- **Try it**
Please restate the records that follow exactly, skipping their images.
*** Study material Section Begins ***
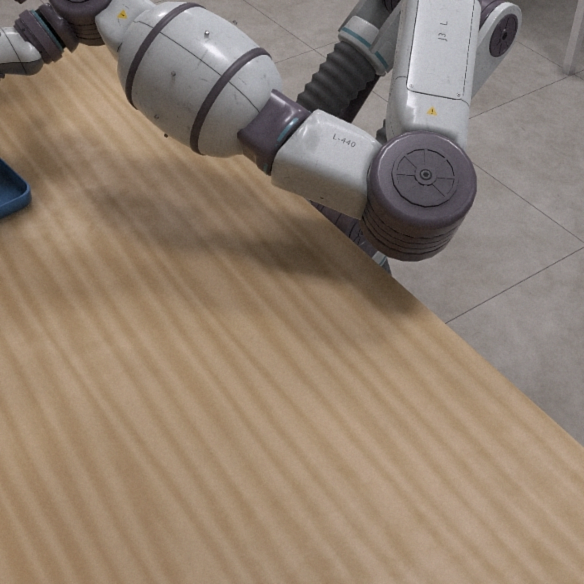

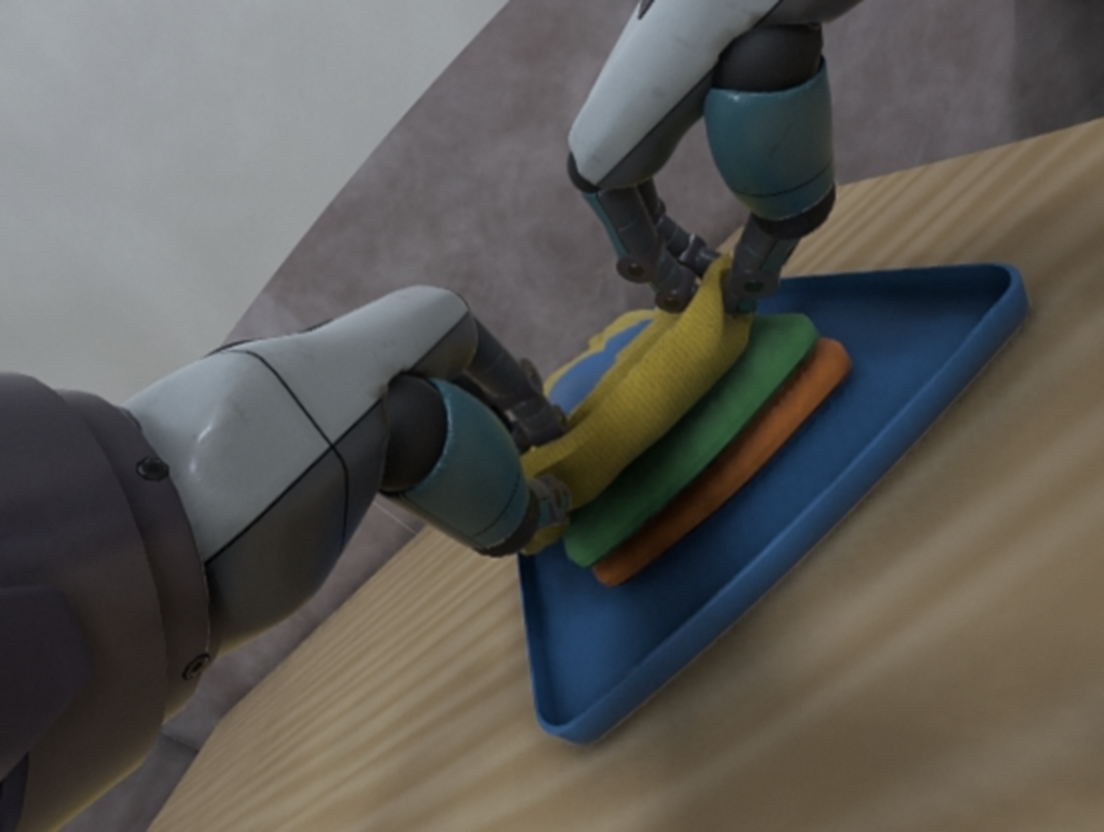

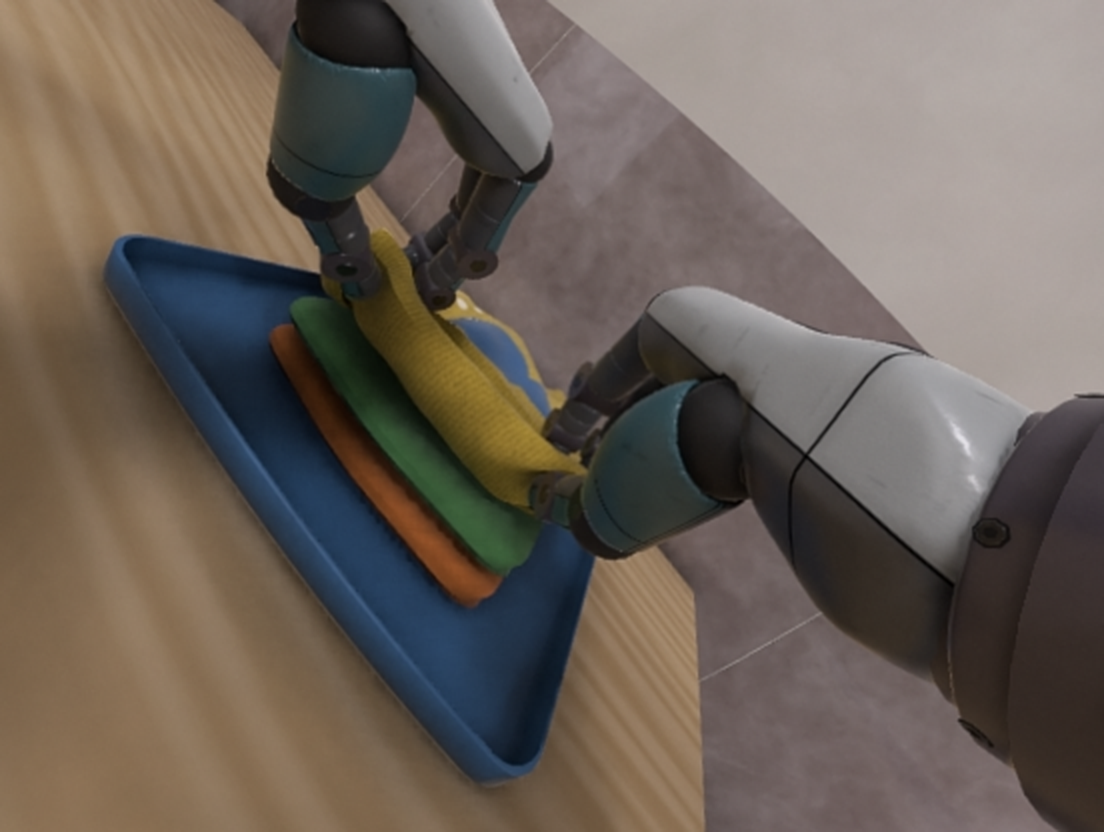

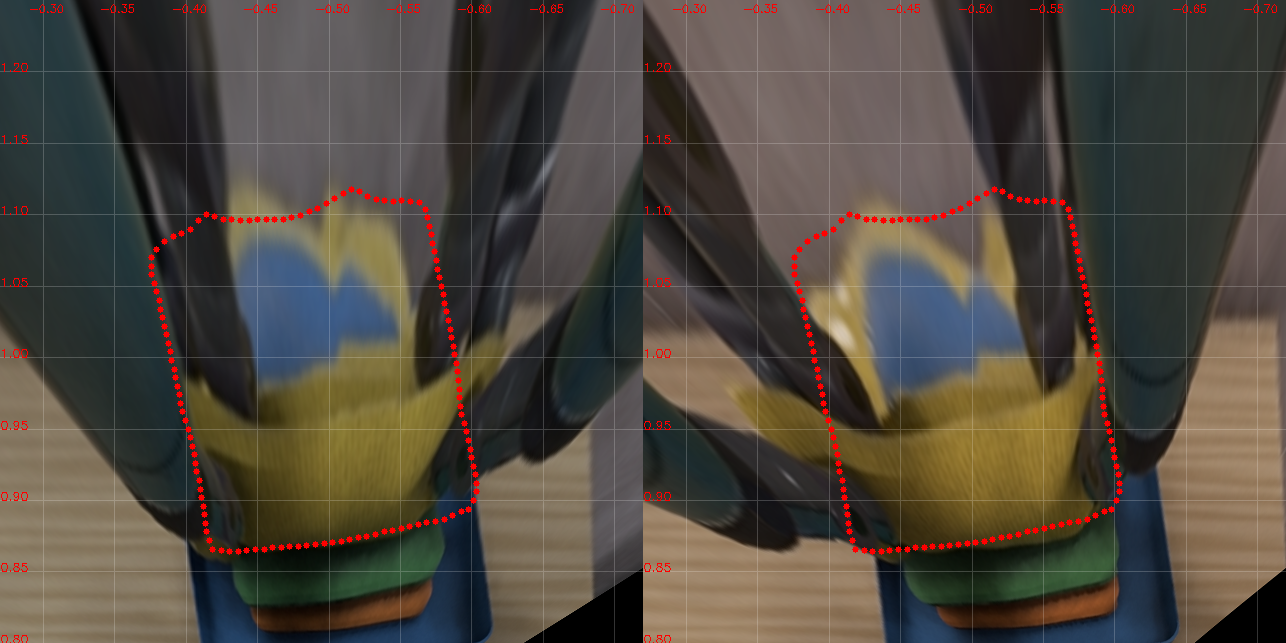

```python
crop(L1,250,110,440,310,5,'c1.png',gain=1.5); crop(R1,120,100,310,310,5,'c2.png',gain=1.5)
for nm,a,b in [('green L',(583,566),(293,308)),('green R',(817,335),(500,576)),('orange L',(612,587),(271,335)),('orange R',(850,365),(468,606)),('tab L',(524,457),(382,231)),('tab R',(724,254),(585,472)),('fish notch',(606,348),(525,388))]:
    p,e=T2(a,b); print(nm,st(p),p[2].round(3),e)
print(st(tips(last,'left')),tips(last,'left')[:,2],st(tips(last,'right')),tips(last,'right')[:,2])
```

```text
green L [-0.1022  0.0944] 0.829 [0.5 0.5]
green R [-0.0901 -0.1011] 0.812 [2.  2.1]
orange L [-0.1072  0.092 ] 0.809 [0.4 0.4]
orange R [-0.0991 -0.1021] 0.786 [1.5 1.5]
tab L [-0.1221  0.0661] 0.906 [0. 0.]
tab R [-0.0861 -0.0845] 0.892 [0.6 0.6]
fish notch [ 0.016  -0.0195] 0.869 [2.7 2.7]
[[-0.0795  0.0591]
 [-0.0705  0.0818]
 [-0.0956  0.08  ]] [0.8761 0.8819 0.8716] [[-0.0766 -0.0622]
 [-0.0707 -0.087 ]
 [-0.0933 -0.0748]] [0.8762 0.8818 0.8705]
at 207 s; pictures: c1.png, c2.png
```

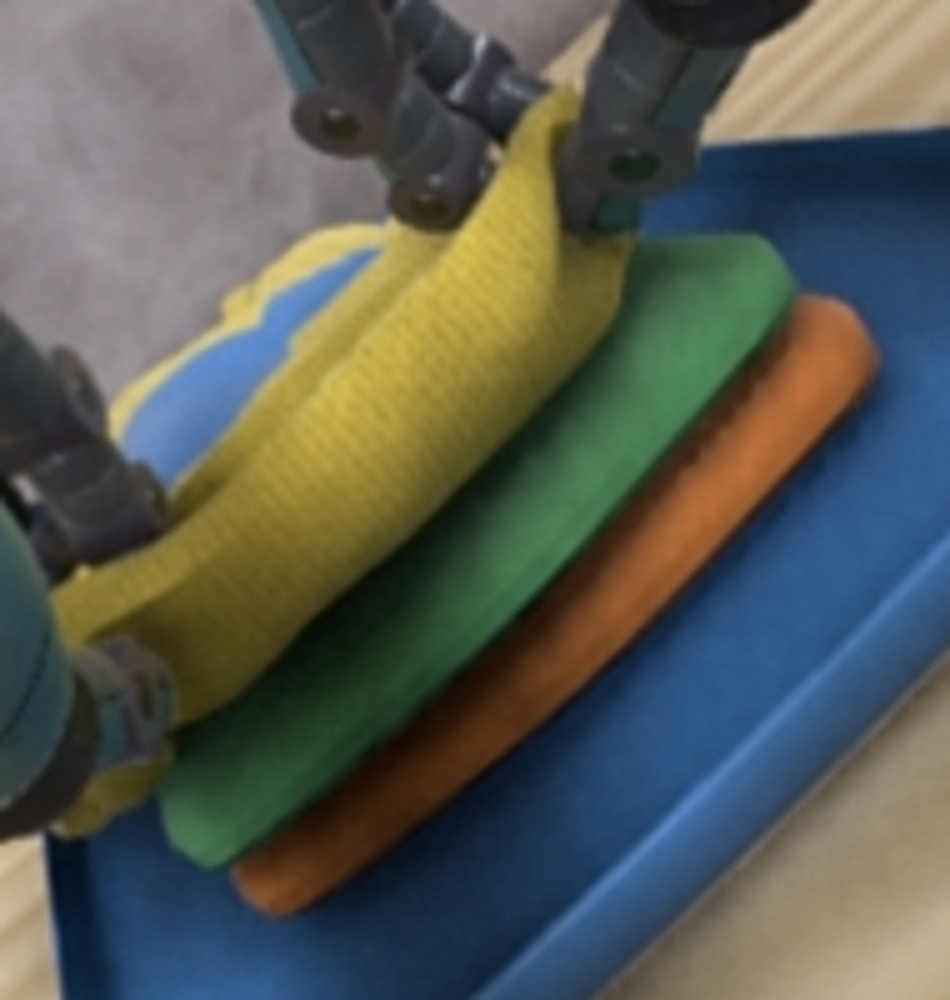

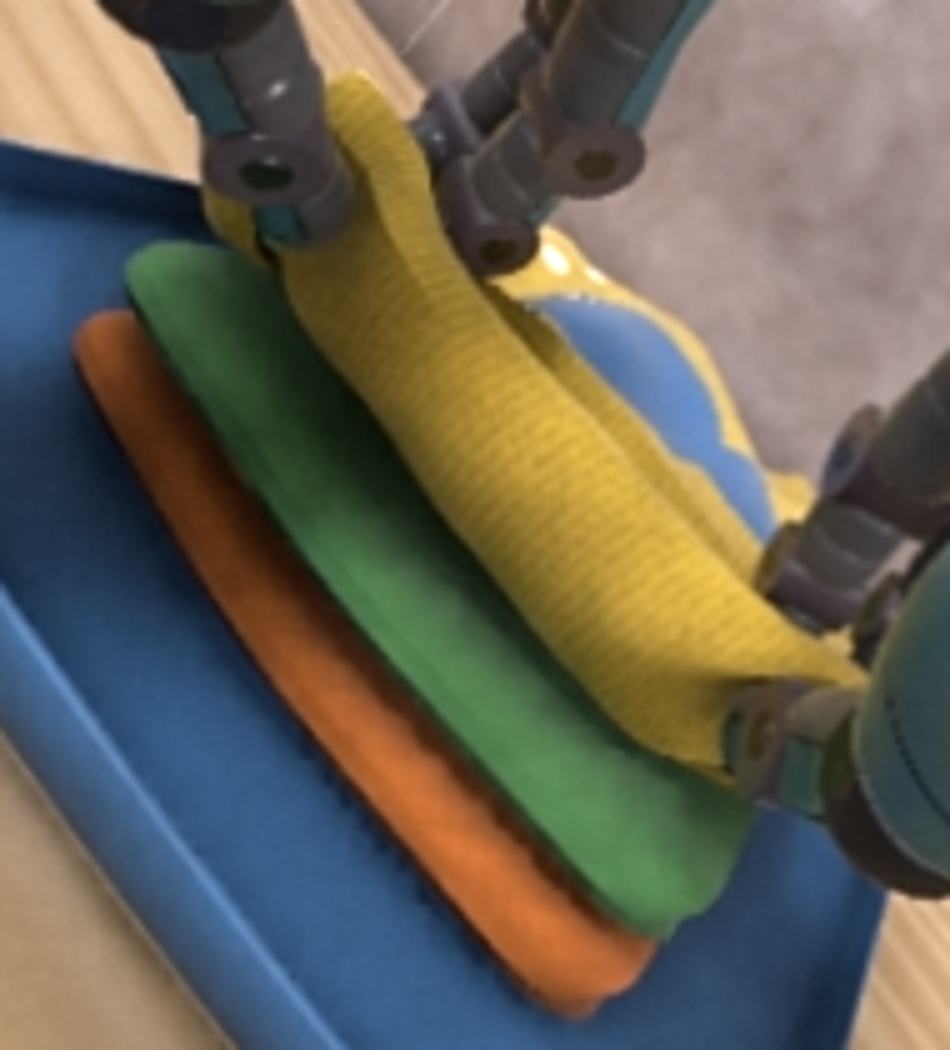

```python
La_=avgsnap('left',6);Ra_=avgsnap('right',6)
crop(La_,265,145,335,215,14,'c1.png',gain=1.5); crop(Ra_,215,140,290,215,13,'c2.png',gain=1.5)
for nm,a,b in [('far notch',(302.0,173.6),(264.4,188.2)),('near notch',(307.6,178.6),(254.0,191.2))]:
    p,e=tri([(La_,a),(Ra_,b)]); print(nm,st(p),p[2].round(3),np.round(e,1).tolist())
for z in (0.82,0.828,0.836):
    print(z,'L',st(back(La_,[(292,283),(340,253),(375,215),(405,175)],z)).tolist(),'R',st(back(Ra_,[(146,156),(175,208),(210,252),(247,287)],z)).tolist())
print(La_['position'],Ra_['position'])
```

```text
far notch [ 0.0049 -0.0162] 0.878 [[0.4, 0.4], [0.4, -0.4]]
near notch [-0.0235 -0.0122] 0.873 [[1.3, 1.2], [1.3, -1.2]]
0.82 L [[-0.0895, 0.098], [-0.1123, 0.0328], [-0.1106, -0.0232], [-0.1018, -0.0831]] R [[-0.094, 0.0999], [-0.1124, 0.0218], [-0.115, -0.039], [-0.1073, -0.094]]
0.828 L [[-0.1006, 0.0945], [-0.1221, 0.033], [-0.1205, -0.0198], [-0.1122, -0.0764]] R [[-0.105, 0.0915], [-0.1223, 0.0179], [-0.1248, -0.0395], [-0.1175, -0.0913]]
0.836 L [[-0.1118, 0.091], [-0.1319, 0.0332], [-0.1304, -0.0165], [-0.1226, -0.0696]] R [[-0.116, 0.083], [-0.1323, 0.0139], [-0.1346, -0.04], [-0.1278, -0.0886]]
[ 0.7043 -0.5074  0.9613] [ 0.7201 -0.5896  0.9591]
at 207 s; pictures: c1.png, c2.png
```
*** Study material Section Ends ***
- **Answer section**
```python
crop(L1,250,110,440,310,5,'c1.png',gain=1.5); crop(R1,120,100,310,310,5,'c2.png',gain=1.5)
for nm,a,b in [('green L',(583,566),(293,308)),('green R',(817,335),(500,576)),('orange L',(612,587),(271,335)),('orange R',(850,365),(468,606)),('tab L',(524,457),(382,231)),('tab R',(724,254),(585,472)),('fish notch',(606,348),(525,388))]:
    p,e=T2(a,b); print(nm,st(p),p[2].round(3),e)
print(st(tips(last,'left')),tips(last,'left')[:,2],st(tips(last,'right')),tips(last,'right')[:,2])
```

```text
green L [-0.1022  0.0944] 0.829 [0.5 0.5]
green R [-0.0901 -0.1011] 0.812 [2.  2.1]
orange L [-0.1072  0.092 ] 0.809 [0.4 0.4]
orange R [-0.0991 -0.1021] 0.786 [1.5 1.5]
tab L [-0.1221  0.0661] 0.906 [0. 0.]
tab R [-0.0861 -0.0845] 0.892 [0.6 0.6]
fish notch [ 0.016  -0.0195] 0.869 [2.7 2.7]
[[-0.0795  0.0591]
 [-0.0705  0.0818]
 [-0.0956  0.08  ]] [0.8761 0.8819 0.8716] [[-0.0766 -0.0622]
 [-0.0707 -0.087 ]
 [-0.0933 -0.0748]] [0.8762 0.8818 0.8705]
at 207 s; pictures: c1.png, c2.png
```



```python
La_=avgsnap('left',6);Ra_=avgsnap('right',6)
crop(La_,265,145,335,215,14,'c1.png',gain=1.5); crop(Ra_,215,140,290,215,13,'c2.png',gain=1.5)
for nm,a,b in [('far notch',(302.0,173.6),(264.4,188.2)),('near notch',(307.6,178.6),(254.0,191.2))]:
    p,e=tri([(La_,a),(Ra_,b)]); print(nm,st(p),p[2].round(3),np.round(e,1).tolist())
for z in (0.82,0.828,0.836):
    print(z,'L',st(back(La_,[(292,283),(340,253),(375,215),(405,175)],z)).tolist(),'R',st(back(Ra_,[(146,156),(175,208),(210,252),(247,287)],z)).tolist())
print(La_['position'],Ra_['position'])
```

```text
far notch [ 0.0049 -0.0162] 0.878 [[0.4, 0.4], [0.4, -0.4]]
near notch [-0.0235 -0.0122] 0.873 [[1.3, 1.2], [1.3, -1.2]]
0.82 L [[-0.0895, 0.098], [-0.1123, 0.0328], [-0.1106, -0.0232], [-0.1018, -0.0831]] R [[-0.094, 0.0999], [-0.1124, 0.0218], [-0.115, -0.039], [-0.1073, -0.094]]
0.828 L [[-0.1006, 0.0945], [-0.1221, 0.033], [-0.1205, -0.0198], [-0.1122, -0.0764]] R [[-0.105, 0.0915], [-0.1223, 0.0179], [-0.1248, -0.0395], [-0.1175, -0.0913]]
0.836 L [[-0.1118, 0.091], [-0.1319, 0.0332], [-0.1304, -0.0165], [-0.1226, -0.0696]] R [[-0.116, 0.083], [-0.1323, 0.0139], [-0.1346, -0.04], [-0.1278, -0.0886]]
[ 0.7043 -0.5074  0.9613] [ 0.7201 -0.5896  0.9591]
at 207 s; pictures: c1.png, c2.png
```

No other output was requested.